研究グループは、小気道閉塞を伴う喘息患者が、重症度の高いBHRを有するかどうか、また大気道閉塞とは無関係に、小気道閉塞とBHRの重症度が関連しているのかどうかを、軽症から中等症の喘息患者116例を対象に検討した。


全被験者においてスパイロメトリーで1秒量(FEV1)と努力肺活量(FVC)、MEF50を測定すると伴に、BHR検査によりPD20ヒスタミンを調べた。小気道閉塞は、MEF50が正常下限(LLN)以下(MEF50≤LLN)と定義した。
MEF50>LLNの被験者とMEF50≤LLNの被験者とで、ベースラインの患者特性を比較した結果、ICSの使用率がMEF50≤LLN群で有意に高かったが(MEF50>LLN群68% vs MEF50≤LLN群89%、p=0.02)、その他の項目では群間差はなかった(年齢45歳 vs 47歳、p=0.37、男性34.6% vs 40.0%、p=0.58、喫煙量2.0パック年vs 4.0パック年、p=0.24、BMI 26kg./㎡ vs 27 kg./㎡、p=0.55)。

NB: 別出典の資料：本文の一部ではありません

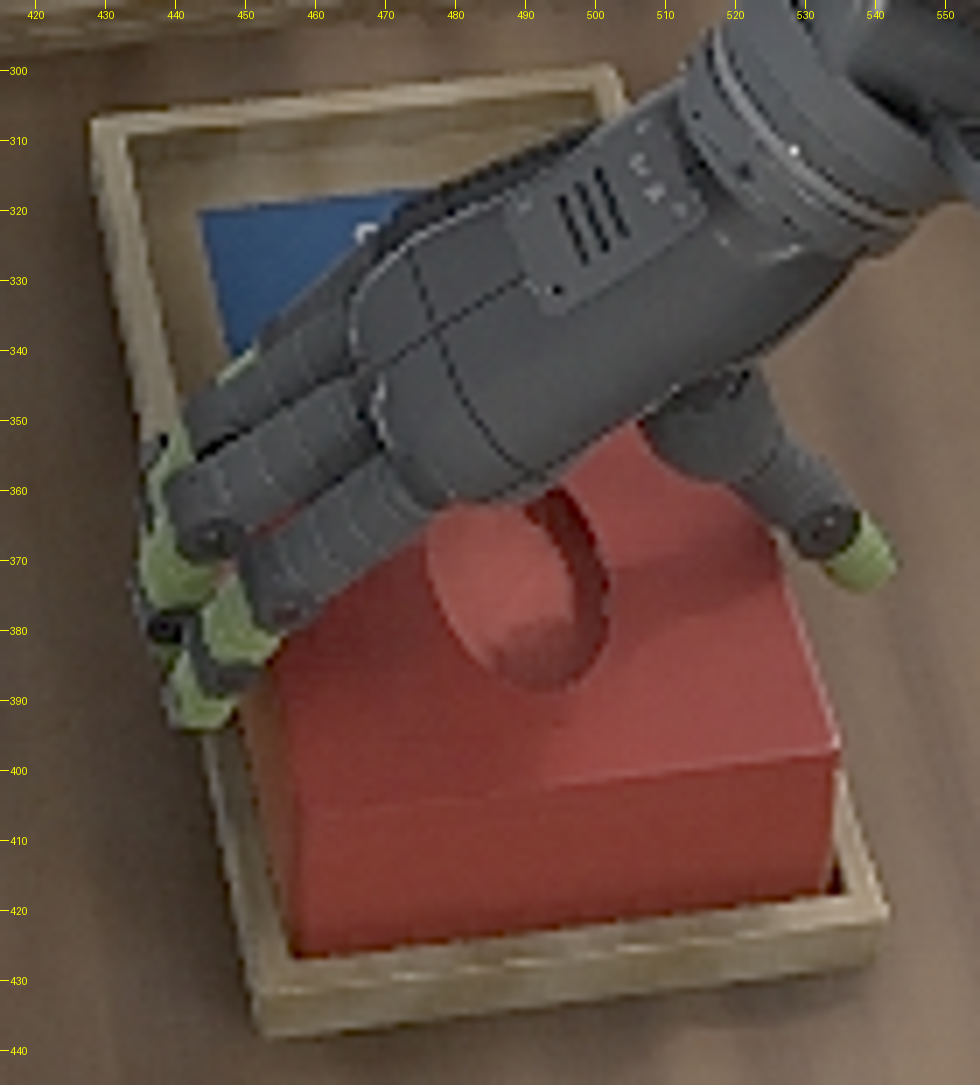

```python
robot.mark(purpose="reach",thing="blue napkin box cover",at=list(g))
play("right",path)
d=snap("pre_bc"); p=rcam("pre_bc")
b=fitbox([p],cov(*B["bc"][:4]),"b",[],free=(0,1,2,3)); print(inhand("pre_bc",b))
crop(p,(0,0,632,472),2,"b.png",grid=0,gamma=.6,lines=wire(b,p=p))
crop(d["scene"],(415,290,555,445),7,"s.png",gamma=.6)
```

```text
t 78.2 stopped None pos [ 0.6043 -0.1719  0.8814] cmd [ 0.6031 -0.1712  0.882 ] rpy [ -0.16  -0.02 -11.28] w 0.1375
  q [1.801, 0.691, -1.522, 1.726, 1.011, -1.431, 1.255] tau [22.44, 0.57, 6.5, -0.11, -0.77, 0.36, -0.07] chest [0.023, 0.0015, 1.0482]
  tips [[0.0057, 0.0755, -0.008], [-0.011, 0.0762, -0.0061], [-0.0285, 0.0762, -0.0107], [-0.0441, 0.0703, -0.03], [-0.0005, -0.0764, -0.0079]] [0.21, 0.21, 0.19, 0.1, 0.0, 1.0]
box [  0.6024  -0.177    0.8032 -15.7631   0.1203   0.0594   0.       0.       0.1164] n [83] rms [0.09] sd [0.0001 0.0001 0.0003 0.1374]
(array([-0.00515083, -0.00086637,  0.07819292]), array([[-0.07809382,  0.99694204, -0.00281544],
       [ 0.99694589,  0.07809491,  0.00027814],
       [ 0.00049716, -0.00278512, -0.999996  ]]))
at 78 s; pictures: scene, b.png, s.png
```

一方、スパイロメトリーの各指標では、MEF50≤LLN群はMEF50>LLN群と比べて、%1秒量(%FEV1)と一秒率(FEV1/FVC%)が有意に低く(%FEV1: MEF50>LLN群109 vs MEF50≤LLN群84、p<0.01、FEV1/FVC%: MEF50>LLN群80 vs MEF50≤LLN群 68、p<0.01)、可逆性%予測値は有意に高かった(MEF50>LLN群4.1 vs MEF50≤LLN群8.6、p<0.01)。

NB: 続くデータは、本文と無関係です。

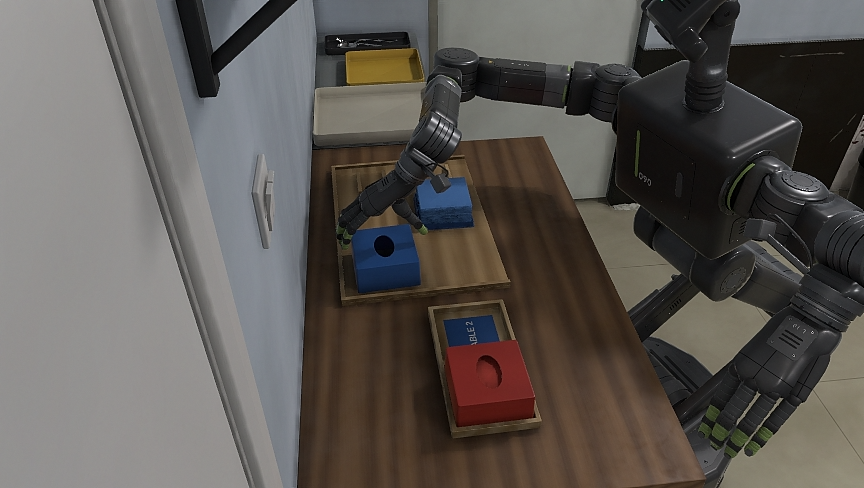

さらにBHR検査では、BHRを伴う割合がMEF50>LLN群で74%だったのに対し、MEF50≤LLN群は97%(p<0.01)とMEF50≤LLN群で有意に高く、PD20は0.6 mgに対して0.2mgと有意に低いことがわかった(p<0.01)。


MEF50は近位の気道閉塞によっても低下するため、MEF50がPD20の予測指標とみなされるかどうかを、FEV1と年齢、性別、身長、ICS使用といった共変量を含めた重回帰分析で検証したところ、MEF50がPD20の有意な予測指標であることも示された。


これらの結果からTelenga氏は、小気道閉塞を伴う喘息はBHRを併発する割合が高頻度で、BHRの重症度が高かったとまとめた。またBHRを伴う喘息では、小気道閉塞の度合いが高いほど、より重篤なBHRを示し、この関連性は大気道閉塞とは無関係であったと結論した。